Exploits of the Frictionless Man as it wanders around the world like some kind of slippery hydra. Music, words and pictures a speciality.

Friday, July 14, 2006

They must learn to love our tough love because we love to be tough, love.

I’ve been having gusts of technophobia this morning, not regarding any specific pieces of technology but rather the behaviour which certain bits and bobs cause. That and the nagging doubt that I will be turning up rather late to the party and everyone will be mostly bionic already and I will still be trying to remove the knot of audio tape from the head of my portable cassette player, the one that gives everything a pleasing sub-aqua effect. I have no fear of being obsolete, but I don’t want to be bored and lonely.

I also have a growing suspicion concerning complex digital items in that I have no idea how they actually work and there is no way that I can physically get that knowledge. Combustion engines are readily examinable if you make the effort, water wheels and windmills willingly reveal their secrets. Cameras, whilst still having the whiff of the alchemical about them, had their arcane mysteries clarified somewhat for me when I saw the thing that gets the picture onto the paper. But a computer has nothing to watch to indicate what it is doing. With complex mechanical items you can deduce what the various things do and how they relate to the whole. But when you take the lid off a PC and stare at all the stuff only a couple of things are observably doing anything. The fan whirs and the Ethernet port at the back has a little flashing light, to give the reassuring illusion of activity I suppose. All of a sudden I get pangs of supernatural awe and feel that I should probably burn the thing, just to be on the safe side. Or at least put it on a ducking stool.

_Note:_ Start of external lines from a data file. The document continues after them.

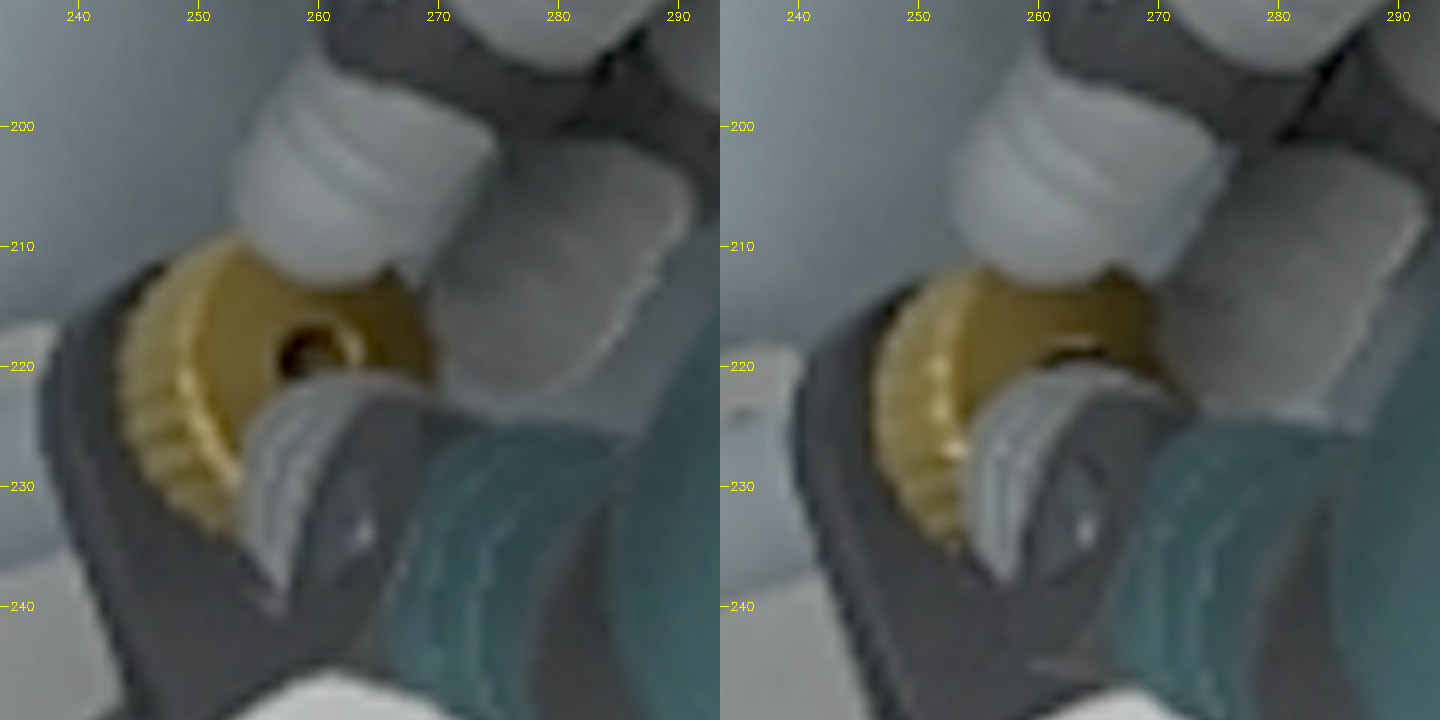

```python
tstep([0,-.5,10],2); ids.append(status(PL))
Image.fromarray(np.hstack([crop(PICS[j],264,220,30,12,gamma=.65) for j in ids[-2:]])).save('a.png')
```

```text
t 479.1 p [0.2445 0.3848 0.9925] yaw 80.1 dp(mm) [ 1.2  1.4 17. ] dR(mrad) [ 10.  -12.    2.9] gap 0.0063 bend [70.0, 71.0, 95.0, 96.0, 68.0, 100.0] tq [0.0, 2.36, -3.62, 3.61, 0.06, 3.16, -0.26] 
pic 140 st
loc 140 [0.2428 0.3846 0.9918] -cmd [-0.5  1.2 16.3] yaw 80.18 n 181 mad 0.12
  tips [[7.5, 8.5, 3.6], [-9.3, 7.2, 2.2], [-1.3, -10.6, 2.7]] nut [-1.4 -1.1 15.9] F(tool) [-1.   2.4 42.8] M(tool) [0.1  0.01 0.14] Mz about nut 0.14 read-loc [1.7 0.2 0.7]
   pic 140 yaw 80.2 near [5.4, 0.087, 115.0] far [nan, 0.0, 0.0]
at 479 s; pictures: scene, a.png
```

Maybe it’s because it might as well be working on Voodoo power for all I know. And I don’t like the idea of things working on Voodoo power, because no one will teach me any Voodoo. A concession would be a PC powered largely by steam with lots of fixtures made from brass that spin round and huff and whistle, or one that somehow incorporated ants and moss, with some little treadmills and a few toadstools. Living in a dream world. Piffle.

Not that any of that is very interesting. What is interesting is that Monica’s sister’s pet rabbit’s fur, which comes off in big clumps, could be, in my opinion, spun into a very soft yarn. At the rate at which it sheds I think you could gather enough to make a nice pair of gloves just in time for global warming to make a bathing suite more appropriate.

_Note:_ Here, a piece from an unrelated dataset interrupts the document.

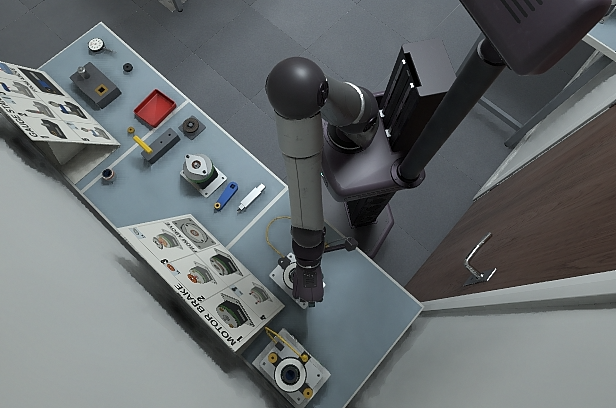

If anyone has been taking night school classes in Voodoo or Black Magic or anything of Occult Significance why not drop me a line? I have an interesting design for an automated peeler/lathe/boweller/defenestrator which would suit the Diabolic Animation that only the Forbidden Arts can reputably supply. Otherwise it will just be another plan that will wind up lining the bottom of Maurice’s cage.

3 comments:

Lee Relfe said...

Funnily enough, I found that my P.C. functions much better when I pin a dead cat to the side of the monitor with a dagger. I know nothing about Voodoo though.

Ardbeg D-H said...

You've already invented the automatic defenestrator?

That's another one of my ideas out of the window then...

("Ba Doom Tish", to quote)

Anonymous said...

worrying isn't it how far removed we are from the things we use and knowledge of how they work. blasted electrickery.